Activity has certainly dropped off this week with nothing to speak of in the new-issue pipeline and secondary trading quieted to a few bid lists. If there is anything to be gleaned based on recent activity it is that the pace of new issues, if anything, is lower than expected, making a good case for tighter spreads to come.

The credit curve a week and a half ago was widely viewed as too flat for comfort with lower-rated credits trading at or near historically tight levels. Some of that concern was mitigated with the pricing of the Wachovia conduit on Wednesday, May 15 as triple-B tranches printed 15 basis points wider on average than comparable deals of recent weeks (see the CSFB 2002-CKN2 and BACM 2002-PB2 issues), steepening the credit curve by 20 basis points over the week to near 84 basis points, near their 2001 average of 87 basis points.

Skepticism for those pricing levels was rewarded the following day with a bid list of triple-Bs garnering five to 10 basis points tighter levels than the new issue, suggesting that market levels are somewhere between +115-130 basis points to swaps for triple-Bs right now.

Elsewhere on the credit curve, triple-As (trading at +46-47 basis points to swaps) are expected to at least hold, if not tighten, because of the improving fundamentals in the conduit sector and lack of supply.
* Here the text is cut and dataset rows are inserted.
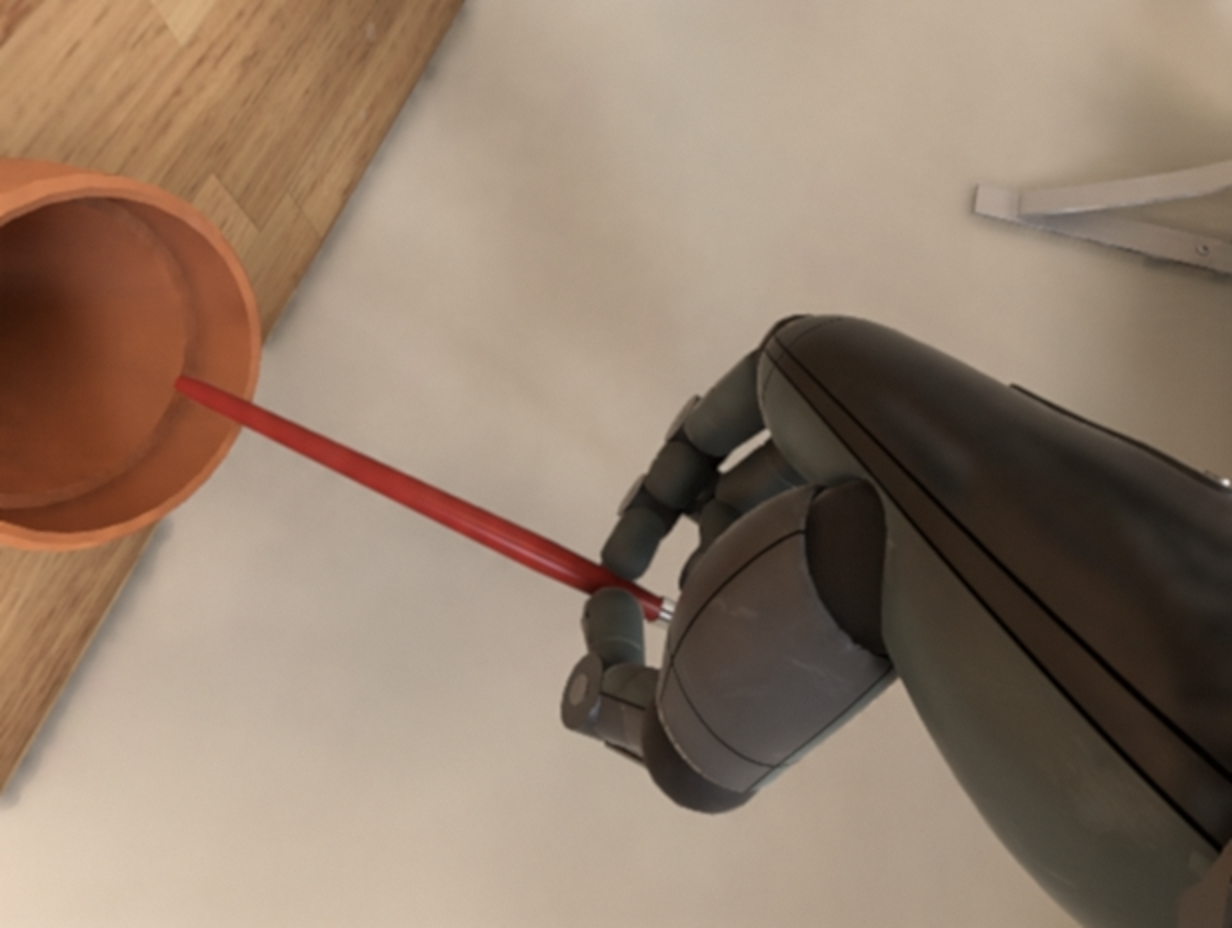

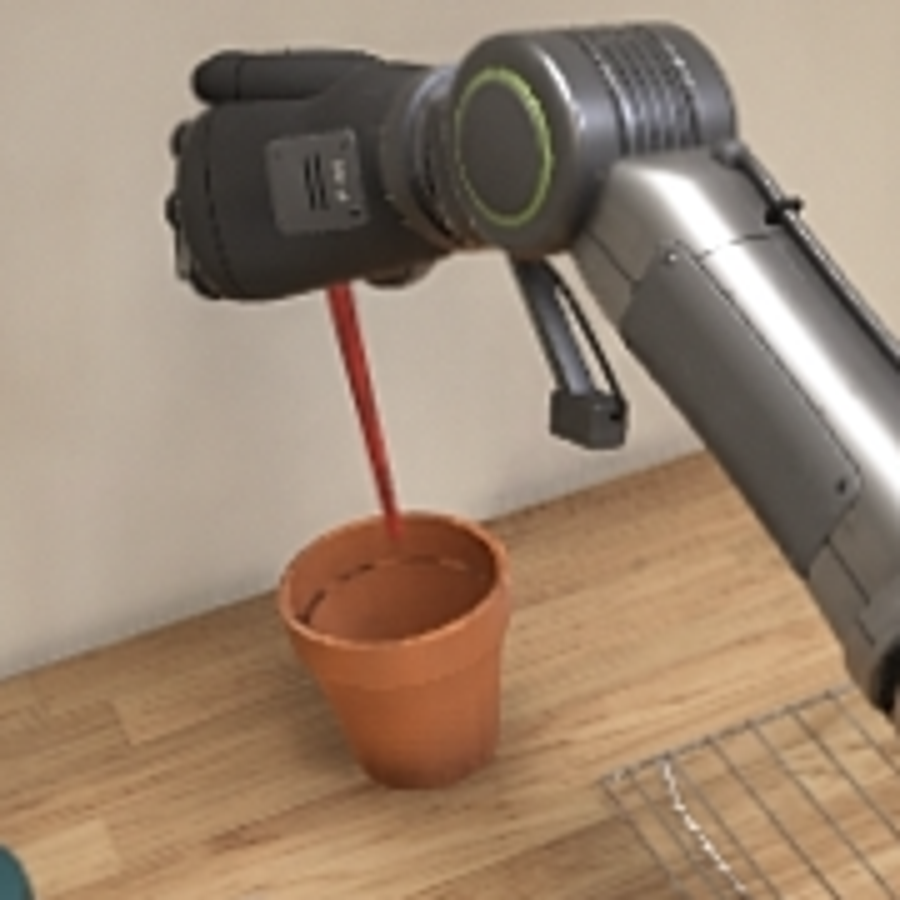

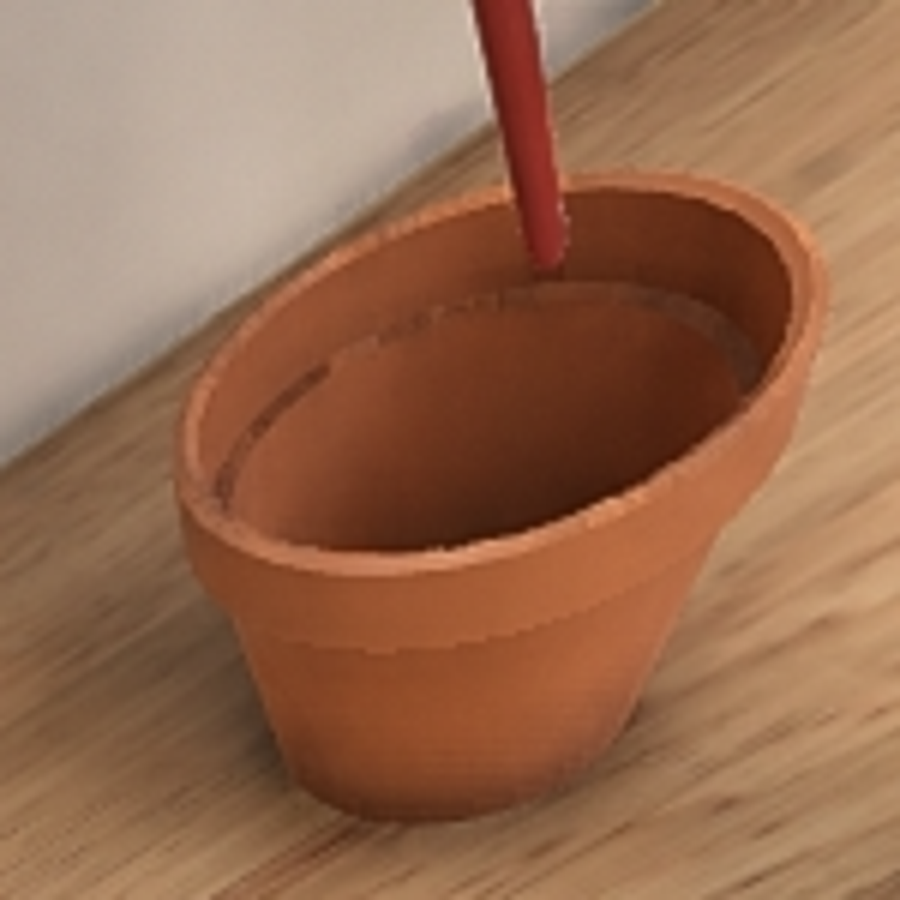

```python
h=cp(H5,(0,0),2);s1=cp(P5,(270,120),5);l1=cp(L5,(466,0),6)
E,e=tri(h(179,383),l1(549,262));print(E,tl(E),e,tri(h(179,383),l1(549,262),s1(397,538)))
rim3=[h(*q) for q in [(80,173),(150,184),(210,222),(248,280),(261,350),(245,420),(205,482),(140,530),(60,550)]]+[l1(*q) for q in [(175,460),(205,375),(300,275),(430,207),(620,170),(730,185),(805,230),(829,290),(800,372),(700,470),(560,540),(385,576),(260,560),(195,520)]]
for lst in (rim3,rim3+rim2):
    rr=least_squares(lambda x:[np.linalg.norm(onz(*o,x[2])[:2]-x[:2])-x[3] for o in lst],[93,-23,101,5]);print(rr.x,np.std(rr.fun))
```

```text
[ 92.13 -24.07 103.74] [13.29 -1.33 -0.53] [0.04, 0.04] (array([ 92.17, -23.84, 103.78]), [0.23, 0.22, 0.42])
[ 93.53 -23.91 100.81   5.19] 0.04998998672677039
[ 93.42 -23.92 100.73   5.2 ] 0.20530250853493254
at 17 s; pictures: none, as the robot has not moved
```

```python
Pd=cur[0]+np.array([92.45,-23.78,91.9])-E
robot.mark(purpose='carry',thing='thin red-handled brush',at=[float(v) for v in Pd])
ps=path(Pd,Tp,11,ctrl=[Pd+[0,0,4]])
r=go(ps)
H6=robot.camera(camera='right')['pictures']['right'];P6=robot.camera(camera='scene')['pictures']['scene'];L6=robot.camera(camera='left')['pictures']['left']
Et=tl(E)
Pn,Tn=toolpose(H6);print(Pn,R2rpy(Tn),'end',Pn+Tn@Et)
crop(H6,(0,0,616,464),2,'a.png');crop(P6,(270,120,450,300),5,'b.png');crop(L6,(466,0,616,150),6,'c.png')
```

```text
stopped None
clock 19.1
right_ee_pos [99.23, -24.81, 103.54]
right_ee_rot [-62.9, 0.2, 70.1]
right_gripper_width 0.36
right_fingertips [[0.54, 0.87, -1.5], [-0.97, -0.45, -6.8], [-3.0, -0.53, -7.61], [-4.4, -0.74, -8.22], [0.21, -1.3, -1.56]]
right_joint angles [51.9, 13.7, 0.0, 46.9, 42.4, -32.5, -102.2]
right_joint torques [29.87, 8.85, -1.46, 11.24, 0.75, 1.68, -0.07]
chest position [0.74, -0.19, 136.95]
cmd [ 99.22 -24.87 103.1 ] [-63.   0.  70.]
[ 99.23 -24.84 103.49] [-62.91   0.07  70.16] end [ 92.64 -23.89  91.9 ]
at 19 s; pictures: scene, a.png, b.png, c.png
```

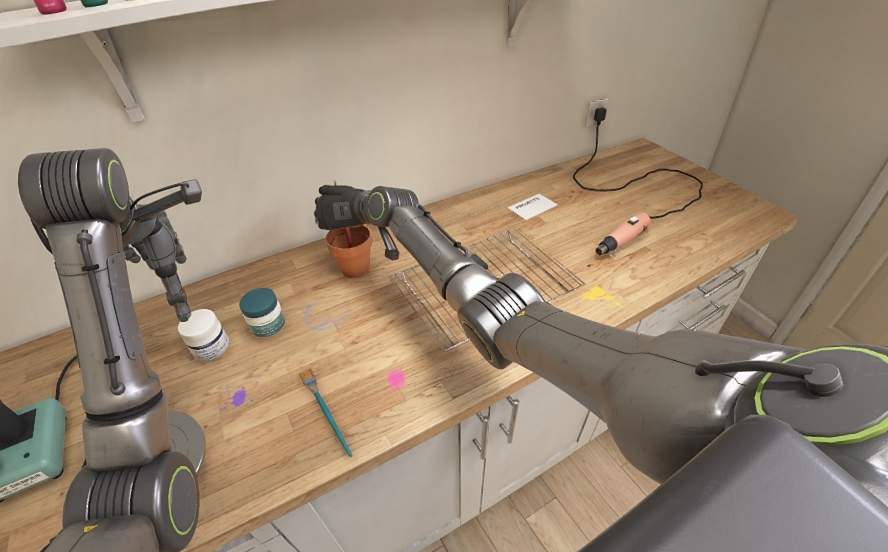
Greenwich Capital Markets estimates that the $19 billion in domestic issuance through May 2002 is 45% below last year's pace and suggests that by year-end, triple-A spreads could trade at or through 2000 tights of +38-40 basis points.

The next conduit likely to come to market is an offering from the Tier One Paper program via Wells Fargo, Bear Stearns, Morgan Stanley, and Principal, dubbed TOP-7. Pricing is not expected until next month but look for premarketing to begin next week.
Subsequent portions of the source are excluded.